2. The system of claim 1 , wherein the electric motor drives a reduction gear set, the reduction gear set being operative to drive a drive member, and the drive member being operative to drive the final member.

3. The system of claim 2, wherein the final member and the drive member are gears.

4. The system of claim 3, wherein the drive member directly drives the final member.

5. The system of claim 3, wherein the drive member drives the final member via an intermediate gear.

6. The system of claim 2, wherein:

the drive member drives the final member via a belt; and the drive member and the final member are belt sprockets.

7. The system of claim 2, wherein the reduction gear set drives a cam gear set, the cam gear set being operative to drive the energy-releasing cam.

8. The system of claim 7, wherein the reduction gear set and the cam gear set are planetary gear sets.

9. The system of claim 7, wherein a driveshaft of the electric motor, the energy- release cam, the reduction gear set, the drive member and the cam gear set are operative to rotate about a second rotational axis which is offset from the first rotational axis.

10. The system of claim 1 , wherein:

the locking member comprises a ratchet, the ratchet being normally biased in a locking position; and

the energy-storing hub comprises at least one locking tooth, the ratchet being operative to engage with the locking tooth on the energy-storing hub in the locking position.

11. The system of claim 10, wherein:

the energy-release cam comprises at least one cam lobe; and the cam lobe is operative to selectively actuate the ratchet to a released position such that the ratchet disengages with the locking tooth of the energy-storing hub.

12. The system of claim 10, wherein:

the energy-release cam further comprises a plurality of actuating lobes, the energy-release cam being rotatable relative to the final member; and

the final member comprises a trigger member, the trigger member is operative to displace one of the plurality of actuation lobes such that the cam lobe selectively actuates the ratchet to the released position.

13. The system of claim 1 , wherein:

the energy-storing hub comprises an engaging portion; and the engaging portion comprises a plurality of mating projections operative to engage with a part of the internal combustion engine.

14. The system of claim 7, wherein the energy storing hub assembly further comprises a common hub, the common hub being selectively engageable with the energy-storing hub.

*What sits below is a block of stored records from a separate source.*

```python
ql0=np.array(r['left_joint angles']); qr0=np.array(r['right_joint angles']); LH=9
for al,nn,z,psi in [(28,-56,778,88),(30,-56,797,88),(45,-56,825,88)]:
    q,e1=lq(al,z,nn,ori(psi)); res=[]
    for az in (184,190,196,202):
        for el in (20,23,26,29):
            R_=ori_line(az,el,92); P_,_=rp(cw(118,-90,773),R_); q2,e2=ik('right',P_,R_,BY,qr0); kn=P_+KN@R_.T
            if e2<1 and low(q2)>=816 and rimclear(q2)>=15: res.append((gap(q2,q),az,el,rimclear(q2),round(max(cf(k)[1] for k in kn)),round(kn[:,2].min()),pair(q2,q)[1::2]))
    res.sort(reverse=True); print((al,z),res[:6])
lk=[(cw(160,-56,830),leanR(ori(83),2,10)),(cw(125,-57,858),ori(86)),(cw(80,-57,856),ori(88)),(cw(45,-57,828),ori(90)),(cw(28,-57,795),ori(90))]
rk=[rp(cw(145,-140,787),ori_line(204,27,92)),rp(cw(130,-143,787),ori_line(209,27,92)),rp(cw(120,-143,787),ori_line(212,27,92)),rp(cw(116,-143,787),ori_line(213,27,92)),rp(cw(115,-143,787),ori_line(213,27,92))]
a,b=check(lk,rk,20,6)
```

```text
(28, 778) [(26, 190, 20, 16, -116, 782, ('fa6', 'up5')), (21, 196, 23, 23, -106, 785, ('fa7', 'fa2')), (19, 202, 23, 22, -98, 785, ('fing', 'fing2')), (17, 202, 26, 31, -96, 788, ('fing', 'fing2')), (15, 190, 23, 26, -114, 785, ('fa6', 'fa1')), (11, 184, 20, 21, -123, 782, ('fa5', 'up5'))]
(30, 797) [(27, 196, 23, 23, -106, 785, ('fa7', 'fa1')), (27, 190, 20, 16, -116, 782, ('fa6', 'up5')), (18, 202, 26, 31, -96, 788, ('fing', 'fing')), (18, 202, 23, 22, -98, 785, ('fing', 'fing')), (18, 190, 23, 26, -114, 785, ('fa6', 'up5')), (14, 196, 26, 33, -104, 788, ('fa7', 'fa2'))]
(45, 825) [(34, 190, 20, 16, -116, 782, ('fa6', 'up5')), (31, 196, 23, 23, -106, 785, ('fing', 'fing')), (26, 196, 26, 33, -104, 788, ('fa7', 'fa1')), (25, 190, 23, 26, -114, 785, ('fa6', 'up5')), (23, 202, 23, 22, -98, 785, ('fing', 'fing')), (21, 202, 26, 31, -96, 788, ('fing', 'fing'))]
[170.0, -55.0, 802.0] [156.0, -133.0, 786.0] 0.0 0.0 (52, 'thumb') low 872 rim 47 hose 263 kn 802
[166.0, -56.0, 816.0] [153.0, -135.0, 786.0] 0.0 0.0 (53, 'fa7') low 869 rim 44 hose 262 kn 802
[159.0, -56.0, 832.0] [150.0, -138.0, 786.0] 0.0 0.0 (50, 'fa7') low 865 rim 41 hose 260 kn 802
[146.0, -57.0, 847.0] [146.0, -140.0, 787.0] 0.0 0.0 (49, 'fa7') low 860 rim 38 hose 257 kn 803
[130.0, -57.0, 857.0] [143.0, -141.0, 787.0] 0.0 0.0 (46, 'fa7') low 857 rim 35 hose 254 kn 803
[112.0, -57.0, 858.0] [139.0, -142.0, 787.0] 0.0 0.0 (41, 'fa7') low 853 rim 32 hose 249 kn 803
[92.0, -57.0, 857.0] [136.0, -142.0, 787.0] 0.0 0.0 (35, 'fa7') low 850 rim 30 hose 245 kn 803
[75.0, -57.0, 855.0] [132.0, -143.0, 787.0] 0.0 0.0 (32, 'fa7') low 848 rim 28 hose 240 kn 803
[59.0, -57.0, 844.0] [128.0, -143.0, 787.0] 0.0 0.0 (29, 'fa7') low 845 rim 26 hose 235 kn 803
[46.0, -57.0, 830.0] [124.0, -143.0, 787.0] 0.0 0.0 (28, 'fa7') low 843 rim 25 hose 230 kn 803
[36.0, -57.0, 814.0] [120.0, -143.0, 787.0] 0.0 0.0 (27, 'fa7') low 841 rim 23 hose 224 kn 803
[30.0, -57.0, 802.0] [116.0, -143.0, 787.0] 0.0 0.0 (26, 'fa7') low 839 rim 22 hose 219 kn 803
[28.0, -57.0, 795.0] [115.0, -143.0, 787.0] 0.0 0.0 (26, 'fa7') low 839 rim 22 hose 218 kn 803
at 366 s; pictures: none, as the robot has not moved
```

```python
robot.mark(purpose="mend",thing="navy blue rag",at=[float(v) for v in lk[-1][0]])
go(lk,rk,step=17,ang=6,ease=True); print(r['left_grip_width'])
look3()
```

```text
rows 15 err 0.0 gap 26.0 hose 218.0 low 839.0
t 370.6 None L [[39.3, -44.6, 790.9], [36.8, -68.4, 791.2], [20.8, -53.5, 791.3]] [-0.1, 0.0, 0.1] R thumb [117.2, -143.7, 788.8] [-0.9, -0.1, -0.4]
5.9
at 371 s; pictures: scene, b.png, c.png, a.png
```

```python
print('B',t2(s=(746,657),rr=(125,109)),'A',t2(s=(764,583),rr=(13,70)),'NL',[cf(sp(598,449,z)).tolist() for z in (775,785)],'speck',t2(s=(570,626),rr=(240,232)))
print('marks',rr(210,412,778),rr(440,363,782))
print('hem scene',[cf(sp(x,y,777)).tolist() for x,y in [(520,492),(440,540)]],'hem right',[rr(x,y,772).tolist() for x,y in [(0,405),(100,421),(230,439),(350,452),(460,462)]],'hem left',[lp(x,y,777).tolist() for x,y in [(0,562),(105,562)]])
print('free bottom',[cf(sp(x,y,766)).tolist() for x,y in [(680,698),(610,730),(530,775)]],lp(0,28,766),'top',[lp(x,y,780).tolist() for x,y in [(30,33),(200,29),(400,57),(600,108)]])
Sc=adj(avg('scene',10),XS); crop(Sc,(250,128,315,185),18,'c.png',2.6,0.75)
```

15. The system of claim 14, wherein:

the energy-storing hub further comprises a set of hub starter dogs; and the common hub comprises a plurality of locking projections, the set of hub starter dogs being operative to selectively engage with the locking projections to transmit motion from the energy-storing hub to the common hub.

16. The system of claim 14, wherein:

the cam gear set and the energy-releasing cam are operative to rotate about the first rotational axis; and

a driveshaft of the electric motor, the reduction gear set and the drive member are operative to rotate about a second rotational axis which is offset from the first rotational axis.

17. The system of claim 14, wherein:

the common hub comprises an engaging portion; and

the engaging portion comprises a plurality of mating projections operative to engage with a part of the internal combustion engine.

8. The system of claim 1 , wherein the system further comprises a manual starter pulley and a pull member, the manual starter pulley being operative to selectively rotate the energy-storing hub assembly responsive to manual movement of the pull member for starting the internal combustion engine.

19. The system of claim 1 , wherein the resilient member is a torsion spring.

20. A device comprising:

an internal combustion engine; and

a starting system according to any of claims 1 - 20, wherein the starting system is operative to start the internal combustion engine..

21 . The device of claim 20, wherein the device is a handheld power tool.